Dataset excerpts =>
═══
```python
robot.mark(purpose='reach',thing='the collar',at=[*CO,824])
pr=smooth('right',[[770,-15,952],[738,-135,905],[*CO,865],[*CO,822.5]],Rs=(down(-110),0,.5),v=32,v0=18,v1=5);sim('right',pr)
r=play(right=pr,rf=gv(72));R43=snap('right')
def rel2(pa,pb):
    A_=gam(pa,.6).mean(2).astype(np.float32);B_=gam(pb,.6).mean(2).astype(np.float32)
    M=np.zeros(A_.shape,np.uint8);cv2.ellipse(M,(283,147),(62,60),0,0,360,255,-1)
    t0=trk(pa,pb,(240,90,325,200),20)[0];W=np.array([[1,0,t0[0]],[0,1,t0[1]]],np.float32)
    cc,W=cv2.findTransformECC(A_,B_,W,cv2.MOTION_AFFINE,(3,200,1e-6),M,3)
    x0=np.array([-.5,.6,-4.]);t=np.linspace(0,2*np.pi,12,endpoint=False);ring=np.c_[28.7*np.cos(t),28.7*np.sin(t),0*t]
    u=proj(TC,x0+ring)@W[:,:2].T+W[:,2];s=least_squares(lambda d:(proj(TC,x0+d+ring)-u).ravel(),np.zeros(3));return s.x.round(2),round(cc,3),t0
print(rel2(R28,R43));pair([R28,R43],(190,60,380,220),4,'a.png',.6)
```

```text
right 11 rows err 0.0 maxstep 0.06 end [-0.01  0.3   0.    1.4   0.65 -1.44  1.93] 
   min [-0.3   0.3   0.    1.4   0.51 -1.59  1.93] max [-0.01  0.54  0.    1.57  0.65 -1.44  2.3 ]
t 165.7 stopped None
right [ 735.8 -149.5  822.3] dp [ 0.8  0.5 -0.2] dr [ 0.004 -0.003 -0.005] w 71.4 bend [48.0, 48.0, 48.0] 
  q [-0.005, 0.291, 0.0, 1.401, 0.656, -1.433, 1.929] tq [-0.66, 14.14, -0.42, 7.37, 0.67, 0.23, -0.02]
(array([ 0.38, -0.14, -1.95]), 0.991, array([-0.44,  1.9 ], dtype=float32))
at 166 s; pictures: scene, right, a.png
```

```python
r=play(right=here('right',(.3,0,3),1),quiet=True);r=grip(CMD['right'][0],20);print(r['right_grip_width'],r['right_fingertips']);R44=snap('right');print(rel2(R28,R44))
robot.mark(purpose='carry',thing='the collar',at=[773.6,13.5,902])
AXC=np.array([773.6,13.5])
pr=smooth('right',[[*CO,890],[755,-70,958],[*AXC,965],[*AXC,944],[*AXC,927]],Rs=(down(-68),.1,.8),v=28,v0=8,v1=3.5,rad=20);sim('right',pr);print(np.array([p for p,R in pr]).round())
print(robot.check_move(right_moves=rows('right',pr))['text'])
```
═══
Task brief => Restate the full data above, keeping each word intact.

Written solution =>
```python
robot.mark(purpose='reach',thing='the collar',at=[*CO,824])
pr=smooth('right',[[770,-15,952],[738,-135,905],[*CO,865],[*CO,822.5]],Rs=(down(-110),0,.5),v=32,v0=18,v1=5);sim('right',pr)
r=play(right=pr,rf=gv(72));R43=snap('right')
def rel2(pa,pb):
    A_=gam(pa,.6).mean(2).astype(np.float32);B_=gam(pb,.6).mean(2).astype(np.float32)
    M=np.zeros(A_.shape,np.uint8);cv2.ellipse(M,(283,147),(62,60),0,0,360,255,-1)
    t0=trk(pa,pb,(240,90,325,200),20)[0];W=np.array([[1,0,t0[0]],[0,1,t0[1]]],np.float32)
    cc,W=cv2.findTransformECC(A_,B_,W,cv2.MOTION_AFFINE,(3,200,1e-6),M,3)
    x0=np.array([-.5,.6,-4.]);t=np.linspace(0,2*np.pi,12,endpoint=False);ring=np.c_[28.7*np.cos(t),28.7*np.sin(t),0*t]
    u=proj(TC,x0+ring)@W[:,:2].T+W[:,2];s=least_squares(lambda d:(proj(TC,x0+d+ring)-u).ravel(),np.zeros(3));return s.x.round(2),round(cc,3),t0
print(rel2(R28,R43));pair([R28,R43],(190,60,380,220),4,'a.png',.6)
```

```text
right 11 rows err 0.0 maxstep 0.06 end [-0.01  0.3   0.    1.4   0.65 -1.44  1.93] 
   min [-0.3   0.3   0.    1.4   0.51 -1.59  1.93] max [-0.01  0.54  0.    1.57  0.65 -1.44  2.3 ]
t 165.7 stopped None
right [ 735.8 -149.5  822.3] dp [ 0.8  0.5 -0.2] dr [ 0.004 -0.003 -0.005] w 71.4 bend [48.0, 48.0, 48.0] 
  q [-0.005, 0.291, 0.0, 1.401, 0.656, -1.433, 1.929] tq [-0.66, 14.14, -0.42, 7.37, 0.67, 0.23, -0.02]
(array([ 0.38, -0.14, -1.95]), 0.991, array([-0.44,  1.9 ], dtype=float32))
at 166 s; pictures: scene, right, a.png
```

```python
r=play(right=here('right',(.3,0,3),1),quiet=True);r=grip(CMD['right'][0],20);print(r['right_grip_width'],r['right_fingertips']);R44=snap('right');print(rel2(R28,R44))
robot.mark(purpose='carry',thing='the collar',at=[773.6,13.5,902])
AXC=np.array([773.6,13.5])
pr=smooth('right',[[*CO,890],[755,-70,958],[*AXC,965],[*AXC,944],[*AXC,927]],Rs=(down(-68),.1,.8),v=28,v0=8,v1=3.5,rad=20);sim('right',pr);print(np.array([p for p,R in pr]).round())
print(robot.check_move(right_moves=rows('right',pr))['text'])
```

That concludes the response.